There are real broad spectrum compact fluorescent light bulbs available, but these do cost some extra. These will be discussed in more detail later when we take a look at lighting solutions for reading.
Many of the cheaper compact fluorescent bulbs will break if the electricity is not steady. Normally compact fluorescent light bulbs last for years. Even with constant use they should last a whole year. If your compact fluorescents break soon, this can be due to voltage fluctuations in the electricity. The cheap models are sensitive to fluctuations in the voltage, but this is not a problem with many of the more expensive ones. If you suspect your electricity might not be steady and want to try a more resistant model, you should go to a specific shop that sells lamps and ask for a compact fluorescent bulb which is not sensitive to electric fluctuations.
The expensive ones are not quite as fragile, but if you don't hit the lamp and your electricity is ok, there should not be much difference in the durability. I have used cheap compact fluorescents for about seven years now and during this time I have seen only two compact fluorescent bulbs break in normal use (and broken two with improper handling - to avoid these mistakes see "Where and when to use electry efficient lighting" on the previous page.).

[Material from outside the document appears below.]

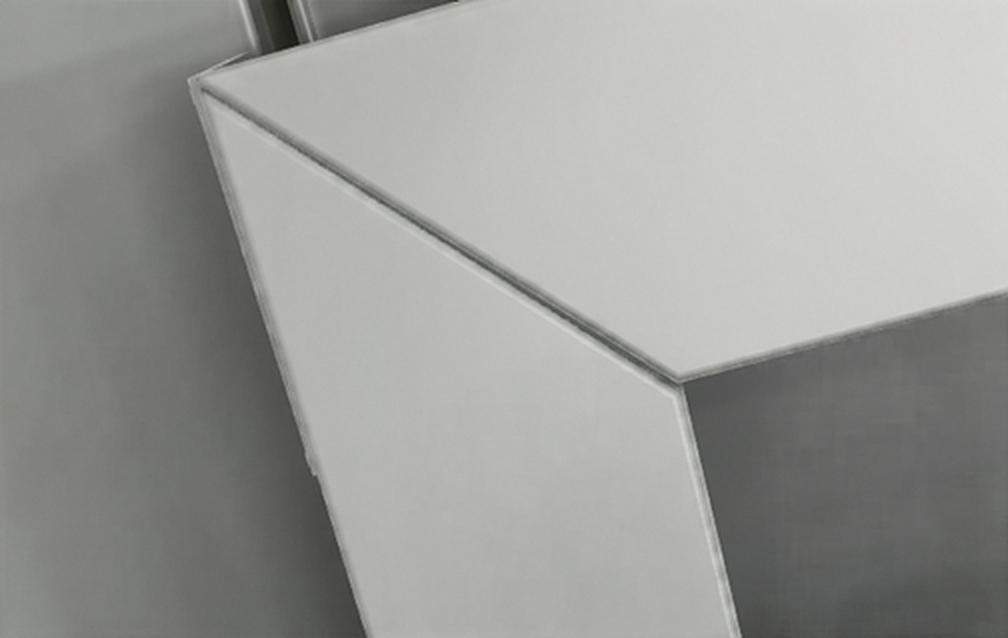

Disposing compact fluorescent light bulbs
Compact fluorescent light bulbs have mercury in them and they must be disposed properly. Luckily almost all of the material can be recycled and it is just a matter of getting them to the right place to be recycled.
The above info is for the long fluorescent tubes, which contain more mercury than CFLs but still...

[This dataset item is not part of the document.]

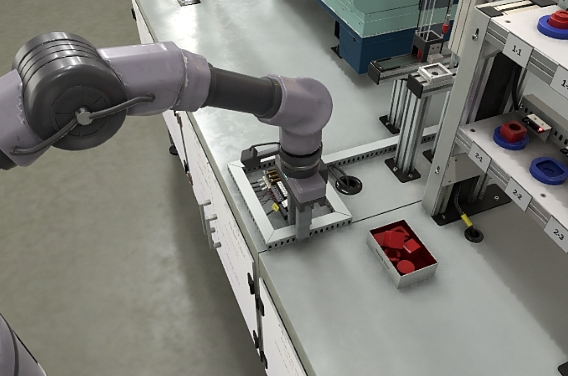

Where to buy compact fluorescent light bulbs
Where to buy compact fluorescent bulbs depends greatly on which kind you are looking for. If you need the cheap ones, look in your nearest supermarket. The prices are often several times cheaper than in specialized lighting stores. You might not find any models with a spiral shaped tube or with good color rendering - those are things you will have to pay for.

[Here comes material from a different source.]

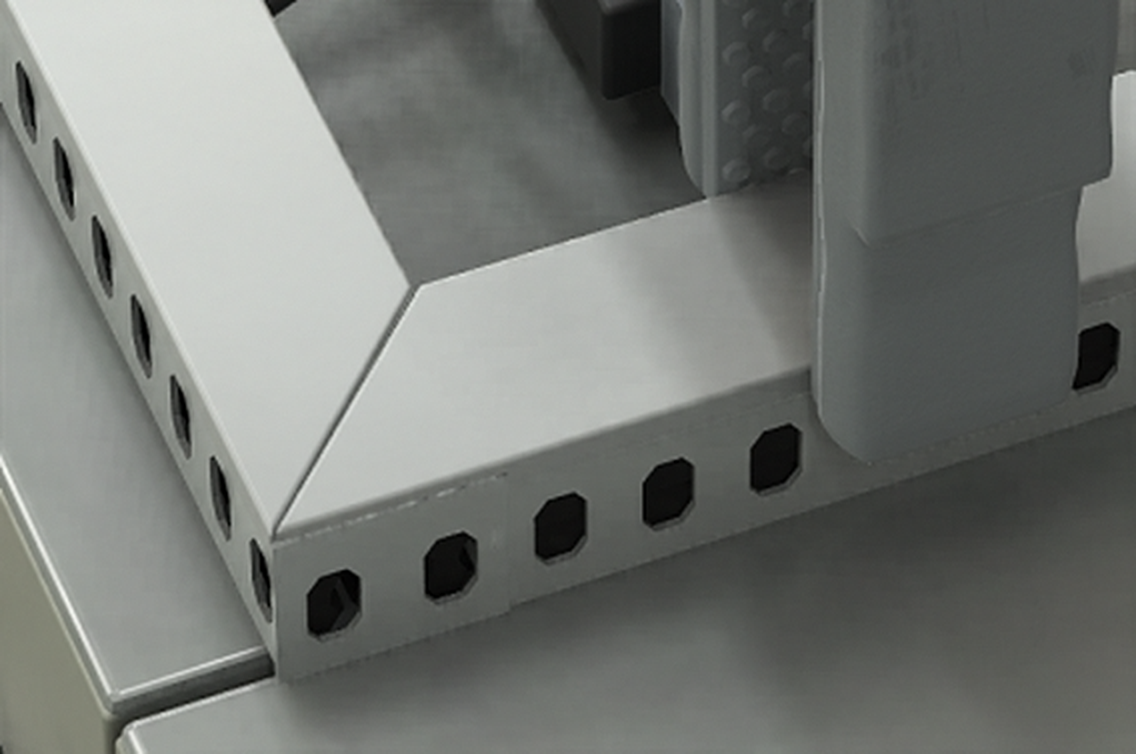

For better quality compact fluorescents see your local lighting store, or buy from the internet. You can start from
Gaiam / RealGoods for example.
Other lighting solutions for reading and working
Many people use electryefficient lighting for reading without even realizing it. Many of the desk lights from Lival for example have a compact fluorescent tube like Dulux S 11W from Osram. If you look at the bulb closely, you will see it is quite similar to an ordinary compact fluorescent bulb - the tube is longer and there is a different kind of socket. Basically it is the same, and all the above info about handling and choosing compact fluorescent bulbs also pertains to these compact fluorescent tubes. The only difference is, that as reading and working require good lighting conditions, you should pay more attention to the quality of light.
A common problem with low quality fluorescent tubes is flicker. Flicker is really annoying and straining to the eyes, but luckily many of the newer models have eliminated the flicker almost completely. The tubes can also start to flicker when they are worn out. Therefore if you have a desk lamp made by Lival and it flickers, it will probably become ok when you replace the tube.
As long as there is no flicker, the light quality can be really good as some compact fluorescent tubes have excellent color rendering.